Drive-thru voting may require legislative change and if not, Poffenroth said, changes to her directive would need to be posted on the Elections New Brunswick site at least 60 days before an election for the concept to come to fruition.

Since the coronavirus pandemic imposed physical-distancing guidelines, election officials have been pushed to think of novel solutions to ensure the electorates’ health and safety.

The N.B. election is the first, provincial or federal, to occur during the pandemic.

Watch: New Brunswickers to head to polls during pandemic as Sept. 14 election called. Story continues below video.

Premier Blaine Higgs repeated his hope for drive-thru voting stations during a press conference Monday after meeting with the province’s lieutenant governor to request a dissolution of the legislature, sparking an election.

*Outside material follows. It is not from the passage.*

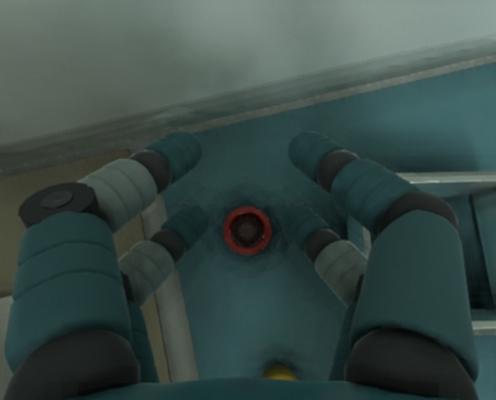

It would be an alternative to traditional polling stations where “people drive up, have their IDs and everything,” he said, adding that because of the pandemic, it’s time to “think out of the box.”

To reduce the potential for further transmissions of the coronavirus, Higgs promised no hand-delivered brochures or flyers would be left on people’s doorsteps.

Elections New Brunswick is encouraging electors to “flatten the election curve” by asking those casting a ballot to be mindful of at-risk populations by wearing face masks, following markings, and respecting physical-distancing rules at polling stations.

Each polling station will be staffed with two new positions: an additional constable responsible for controlling the number of people inside each location, and reminding electors to wear masks and follow markings; and a cleaner who will be tasked with disinfecting high-touch surfaces and objects, including writing instruments.

Electors won’t be kicked out for not wearing mask

Electors are also being encouraged to take advantage of early voting options to minimize the risk of crowds and long line ups on election day.

For electors who are mobility-challenged, Poffenroth said arrangements will be made to take a ballot box to people’s cars. This is not equivalent to drive-thru voting, she said.

“It’s not something we can do a large amount of, because we have a limited amount of staff, but that is an option that could be presented to someone that doesn’t want to wear a mask,” Poffenroth said.

Poffenroth confirmed electors will not be asked to leave polling stations if they do not wear a face mask. “No elector will be denied their constitutional right to vote because they refuse to wear a mask.”

Elections Canada, the non-partisan agency tasked with administering federal elections and referendums, put together a working group back in May to mitigate the public health risks of a pandemic-timed election.

A voter uses an electronic voting machine to cast their ballot in the New Brunswick provincial election at a voting station in Dieppe, N.B., on Sept. 24, 2018.
A voter uses an electronic voting machine to cast their ballot in the New Brunswick provincial election at a voting station in Dieppe, N.B., on Sept. 24, 2018.

The federal agency is also limited in the number of changes it can make legislative changes to the Canada Elections Act. Changing the use of seemingly mundane objects, such as providing pencils in voting stations, would require new legislation because federal law stipulates those pencils must be there.

Shifting from in-person to mail-in ballots for a federal election would also require new legislation.

But in New Brunswick, mail-in voting will be an option next month.

Ballots sent through the mail must be returned to the returning office from which they were issued no later than 8 p.m. local time on election day.

Telephone voting will also be piloted in the province for members of vulnerable populations unable to leave their homes.

Elections New Brunswick says it is confident it has secured more than enough personal protective equipment, including face masks, gloves and shields, for its workers to safely administer an election during a public health pandemic.

Poffenroth said the next challenge ahead for the agency is recruitment.

“Our workers tend to be in the older, more vulnerable group so that may prove a challenge,” she told HuffPost. She said she remains hopeful other New Brunswickers will step up and apply for the paid jobs.